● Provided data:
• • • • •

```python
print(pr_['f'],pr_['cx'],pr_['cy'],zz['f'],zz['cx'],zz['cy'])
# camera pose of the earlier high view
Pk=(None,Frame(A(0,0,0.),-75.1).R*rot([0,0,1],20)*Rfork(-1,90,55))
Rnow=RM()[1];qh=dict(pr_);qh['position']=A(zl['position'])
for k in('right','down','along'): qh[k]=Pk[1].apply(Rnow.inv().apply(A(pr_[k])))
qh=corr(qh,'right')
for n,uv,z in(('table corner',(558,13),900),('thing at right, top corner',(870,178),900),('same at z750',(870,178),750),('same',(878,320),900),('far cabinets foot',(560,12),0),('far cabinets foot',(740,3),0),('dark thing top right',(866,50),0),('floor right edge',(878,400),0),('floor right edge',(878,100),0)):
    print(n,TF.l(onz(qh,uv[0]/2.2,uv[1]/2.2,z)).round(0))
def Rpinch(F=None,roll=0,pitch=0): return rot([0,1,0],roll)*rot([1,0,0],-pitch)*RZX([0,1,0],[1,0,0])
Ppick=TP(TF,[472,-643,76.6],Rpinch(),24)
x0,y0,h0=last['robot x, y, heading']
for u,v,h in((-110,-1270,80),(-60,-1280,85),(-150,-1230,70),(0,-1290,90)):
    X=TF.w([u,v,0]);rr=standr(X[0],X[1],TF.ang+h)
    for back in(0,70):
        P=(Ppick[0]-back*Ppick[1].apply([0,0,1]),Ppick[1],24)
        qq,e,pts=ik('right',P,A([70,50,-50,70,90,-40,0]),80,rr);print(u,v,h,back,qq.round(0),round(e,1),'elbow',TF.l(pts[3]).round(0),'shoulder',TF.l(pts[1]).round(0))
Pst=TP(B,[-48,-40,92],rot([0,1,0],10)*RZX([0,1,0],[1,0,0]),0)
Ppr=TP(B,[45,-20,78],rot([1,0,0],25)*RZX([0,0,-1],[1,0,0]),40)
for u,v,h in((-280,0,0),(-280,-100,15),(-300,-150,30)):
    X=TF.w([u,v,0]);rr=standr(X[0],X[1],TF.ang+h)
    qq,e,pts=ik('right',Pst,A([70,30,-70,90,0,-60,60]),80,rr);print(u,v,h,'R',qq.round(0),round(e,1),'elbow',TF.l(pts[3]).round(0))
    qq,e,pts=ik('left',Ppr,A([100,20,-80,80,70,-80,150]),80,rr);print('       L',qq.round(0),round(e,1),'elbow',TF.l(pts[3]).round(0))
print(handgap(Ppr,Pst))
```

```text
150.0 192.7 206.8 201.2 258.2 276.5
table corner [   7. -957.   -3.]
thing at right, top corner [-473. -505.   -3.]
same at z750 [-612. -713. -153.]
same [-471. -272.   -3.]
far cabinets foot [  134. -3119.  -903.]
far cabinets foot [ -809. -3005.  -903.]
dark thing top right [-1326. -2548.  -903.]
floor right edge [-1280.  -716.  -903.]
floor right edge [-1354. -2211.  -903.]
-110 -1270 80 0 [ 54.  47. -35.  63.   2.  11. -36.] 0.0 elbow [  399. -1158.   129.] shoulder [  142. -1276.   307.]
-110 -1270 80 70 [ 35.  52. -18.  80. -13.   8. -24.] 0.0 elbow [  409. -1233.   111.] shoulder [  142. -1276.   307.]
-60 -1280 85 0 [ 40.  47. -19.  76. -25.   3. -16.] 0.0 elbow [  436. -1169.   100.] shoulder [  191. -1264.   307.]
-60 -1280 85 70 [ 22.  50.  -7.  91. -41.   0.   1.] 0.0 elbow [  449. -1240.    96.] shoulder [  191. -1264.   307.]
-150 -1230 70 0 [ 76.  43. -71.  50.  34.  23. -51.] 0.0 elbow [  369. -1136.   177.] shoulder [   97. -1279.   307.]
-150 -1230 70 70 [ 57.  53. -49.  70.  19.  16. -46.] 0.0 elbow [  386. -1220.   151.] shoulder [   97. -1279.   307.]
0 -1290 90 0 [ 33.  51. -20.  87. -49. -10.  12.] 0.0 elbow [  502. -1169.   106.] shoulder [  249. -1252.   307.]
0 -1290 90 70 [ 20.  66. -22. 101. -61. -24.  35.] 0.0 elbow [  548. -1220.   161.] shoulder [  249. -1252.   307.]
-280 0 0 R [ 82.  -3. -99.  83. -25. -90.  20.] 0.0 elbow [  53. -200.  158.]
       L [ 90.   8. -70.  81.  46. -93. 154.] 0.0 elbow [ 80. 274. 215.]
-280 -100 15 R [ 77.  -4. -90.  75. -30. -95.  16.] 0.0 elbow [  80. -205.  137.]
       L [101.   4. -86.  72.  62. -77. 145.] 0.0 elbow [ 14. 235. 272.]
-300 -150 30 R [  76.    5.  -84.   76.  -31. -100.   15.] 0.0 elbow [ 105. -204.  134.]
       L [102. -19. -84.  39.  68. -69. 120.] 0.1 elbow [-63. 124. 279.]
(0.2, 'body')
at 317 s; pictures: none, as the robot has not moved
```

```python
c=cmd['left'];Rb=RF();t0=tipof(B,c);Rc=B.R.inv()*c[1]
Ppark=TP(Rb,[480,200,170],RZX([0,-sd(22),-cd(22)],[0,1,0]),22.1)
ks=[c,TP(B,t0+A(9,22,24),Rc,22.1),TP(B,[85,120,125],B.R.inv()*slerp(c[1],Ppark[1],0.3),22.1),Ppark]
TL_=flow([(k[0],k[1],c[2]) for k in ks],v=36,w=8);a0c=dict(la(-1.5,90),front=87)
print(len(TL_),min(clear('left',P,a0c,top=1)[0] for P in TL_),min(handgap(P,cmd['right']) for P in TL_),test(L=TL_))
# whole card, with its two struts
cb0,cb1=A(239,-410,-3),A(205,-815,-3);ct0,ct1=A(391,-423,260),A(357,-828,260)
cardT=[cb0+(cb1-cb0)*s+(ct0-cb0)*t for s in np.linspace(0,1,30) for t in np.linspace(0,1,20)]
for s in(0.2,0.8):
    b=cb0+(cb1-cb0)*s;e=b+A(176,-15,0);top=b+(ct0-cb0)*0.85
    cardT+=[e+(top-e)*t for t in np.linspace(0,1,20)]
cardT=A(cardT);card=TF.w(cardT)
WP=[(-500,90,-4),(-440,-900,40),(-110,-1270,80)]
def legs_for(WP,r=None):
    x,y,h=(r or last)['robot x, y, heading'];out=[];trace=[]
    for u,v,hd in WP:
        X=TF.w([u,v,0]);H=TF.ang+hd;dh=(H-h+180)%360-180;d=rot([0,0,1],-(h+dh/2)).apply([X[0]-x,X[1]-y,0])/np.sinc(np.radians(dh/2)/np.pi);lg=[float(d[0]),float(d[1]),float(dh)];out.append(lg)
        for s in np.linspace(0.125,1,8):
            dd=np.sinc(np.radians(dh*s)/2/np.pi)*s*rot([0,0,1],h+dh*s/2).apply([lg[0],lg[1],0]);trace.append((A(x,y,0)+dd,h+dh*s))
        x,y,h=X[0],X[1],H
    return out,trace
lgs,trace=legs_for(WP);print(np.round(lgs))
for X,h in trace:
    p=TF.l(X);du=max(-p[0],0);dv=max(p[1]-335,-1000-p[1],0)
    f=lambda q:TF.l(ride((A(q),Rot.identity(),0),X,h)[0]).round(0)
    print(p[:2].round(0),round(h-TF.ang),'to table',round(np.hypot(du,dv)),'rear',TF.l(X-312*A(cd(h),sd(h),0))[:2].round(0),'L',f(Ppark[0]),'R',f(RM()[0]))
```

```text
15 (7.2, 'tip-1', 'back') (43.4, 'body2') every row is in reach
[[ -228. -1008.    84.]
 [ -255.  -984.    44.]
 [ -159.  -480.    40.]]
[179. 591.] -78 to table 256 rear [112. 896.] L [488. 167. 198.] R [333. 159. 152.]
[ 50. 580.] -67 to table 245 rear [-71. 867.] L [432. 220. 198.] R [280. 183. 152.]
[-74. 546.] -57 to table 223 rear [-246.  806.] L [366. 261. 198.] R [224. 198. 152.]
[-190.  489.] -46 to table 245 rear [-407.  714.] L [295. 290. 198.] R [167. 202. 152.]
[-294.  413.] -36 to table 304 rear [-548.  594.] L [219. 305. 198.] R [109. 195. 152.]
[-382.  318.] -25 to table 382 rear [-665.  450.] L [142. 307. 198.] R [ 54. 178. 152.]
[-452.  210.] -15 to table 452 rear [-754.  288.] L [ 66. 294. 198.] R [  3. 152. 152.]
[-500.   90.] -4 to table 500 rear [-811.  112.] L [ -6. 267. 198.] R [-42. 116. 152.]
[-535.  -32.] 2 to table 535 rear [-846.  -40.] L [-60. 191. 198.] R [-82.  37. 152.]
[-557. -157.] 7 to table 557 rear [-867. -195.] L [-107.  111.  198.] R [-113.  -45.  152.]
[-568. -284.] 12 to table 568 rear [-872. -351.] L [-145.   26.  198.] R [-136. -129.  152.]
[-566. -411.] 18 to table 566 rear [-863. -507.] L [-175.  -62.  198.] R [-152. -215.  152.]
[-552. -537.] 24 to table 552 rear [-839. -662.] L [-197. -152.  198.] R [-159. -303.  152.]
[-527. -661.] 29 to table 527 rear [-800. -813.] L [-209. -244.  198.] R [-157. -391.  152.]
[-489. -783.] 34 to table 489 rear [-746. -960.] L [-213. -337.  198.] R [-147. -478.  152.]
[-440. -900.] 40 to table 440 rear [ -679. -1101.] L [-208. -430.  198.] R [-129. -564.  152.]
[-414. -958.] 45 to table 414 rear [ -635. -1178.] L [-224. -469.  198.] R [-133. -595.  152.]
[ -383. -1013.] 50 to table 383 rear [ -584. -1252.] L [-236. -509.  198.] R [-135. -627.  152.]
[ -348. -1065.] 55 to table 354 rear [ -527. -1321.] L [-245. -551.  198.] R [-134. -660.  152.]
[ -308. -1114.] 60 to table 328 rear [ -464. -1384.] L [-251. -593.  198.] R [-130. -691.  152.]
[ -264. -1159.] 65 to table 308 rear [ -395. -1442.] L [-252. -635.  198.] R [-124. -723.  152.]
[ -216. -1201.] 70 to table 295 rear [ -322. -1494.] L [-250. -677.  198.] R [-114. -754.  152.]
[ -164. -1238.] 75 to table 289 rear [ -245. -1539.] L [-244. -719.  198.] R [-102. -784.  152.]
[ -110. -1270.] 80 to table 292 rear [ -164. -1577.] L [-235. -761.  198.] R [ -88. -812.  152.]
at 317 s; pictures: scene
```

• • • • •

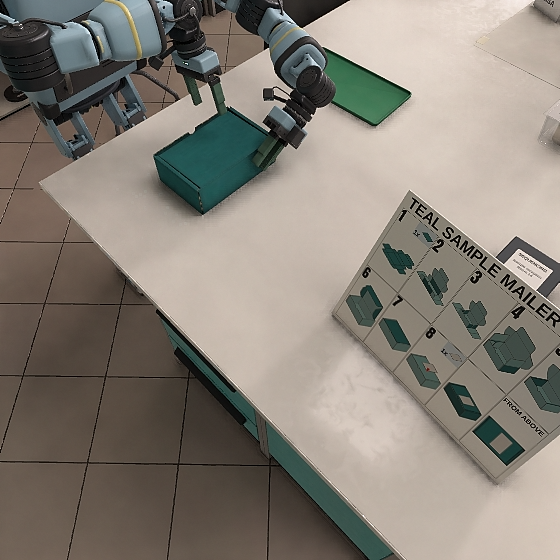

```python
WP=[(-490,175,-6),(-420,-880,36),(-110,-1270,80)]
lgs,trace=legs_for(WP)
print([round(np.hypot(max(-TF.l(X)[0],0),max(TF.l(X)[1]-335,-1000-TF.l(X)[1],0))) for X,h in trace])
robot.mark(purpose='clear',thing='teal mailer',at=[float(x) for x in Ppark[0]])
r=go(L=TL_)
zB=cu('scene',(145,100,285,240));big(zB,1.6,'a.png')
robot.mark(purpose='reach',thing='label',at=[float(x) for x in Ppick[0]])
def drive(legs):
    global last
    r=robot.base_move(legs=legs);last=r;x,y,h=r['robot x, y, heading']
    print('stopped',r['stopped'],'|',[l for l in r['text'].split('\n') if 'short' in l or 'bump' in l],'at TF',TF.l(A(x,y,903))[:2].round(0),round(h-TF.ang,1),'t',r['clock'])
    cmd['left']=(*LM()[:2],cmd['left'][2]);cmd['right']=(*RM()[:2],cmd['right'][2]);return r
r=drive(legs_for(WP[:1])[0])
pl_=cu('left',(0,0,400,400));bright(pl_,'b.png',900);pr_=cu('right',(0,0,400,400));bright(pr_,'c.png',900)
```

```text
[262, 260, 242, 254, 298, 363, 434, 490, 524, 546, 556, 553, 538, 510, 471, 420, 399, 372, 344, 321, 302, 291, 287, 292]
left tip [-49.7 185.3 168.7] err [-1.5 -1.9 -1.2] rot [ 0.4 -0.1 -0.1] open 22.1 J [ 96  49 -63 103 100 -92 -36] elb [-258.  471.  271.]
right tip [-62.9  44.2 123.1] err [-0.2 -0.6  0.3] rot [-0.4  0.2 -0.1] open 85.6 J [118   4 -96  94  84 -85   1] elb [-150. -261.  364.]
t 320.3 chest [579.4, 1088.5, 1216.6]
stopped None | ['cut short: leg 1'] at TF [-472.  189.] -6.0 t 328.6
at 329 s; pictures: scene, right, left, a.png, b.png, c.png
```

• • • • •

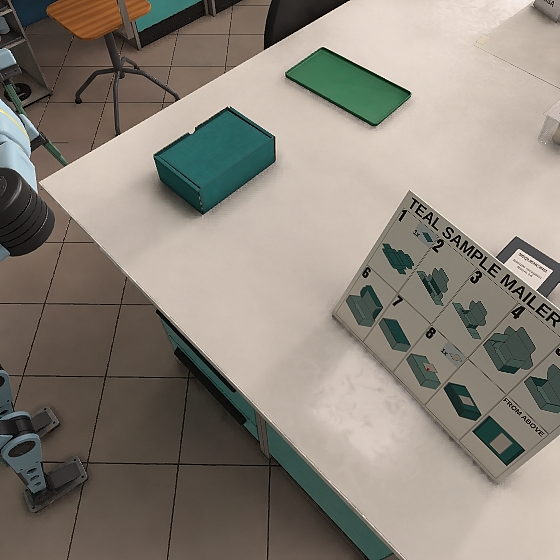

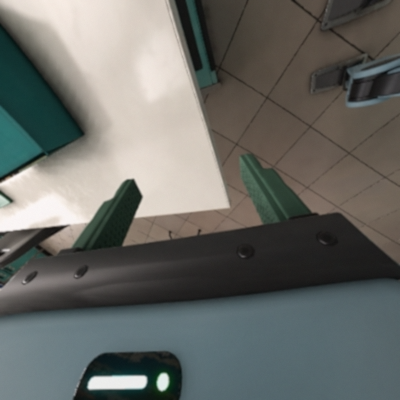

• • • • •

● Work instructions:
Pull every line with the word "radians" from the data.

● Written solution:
        X=TF.w([u,v,0]);H=TF.ang+hd;dh=(H-h+180)%360-180;d=rot([0,0,1],-(h+dh/2)).apply([X[0]-x,X[1]-y,0])/np.sinc(np.radians(dh/2)/np.pi);lg=[float(d[0]),float(d[1]),float(dh)];out.append(lg)
            dd=np.sinc(np.radians(dh*s)/2/np.pi)*s*rot([0,0,1],h+dh*s/2).apply([lg[0],lg[1],0]);trace.append((A(x,y,0)+dd,h+dh*s))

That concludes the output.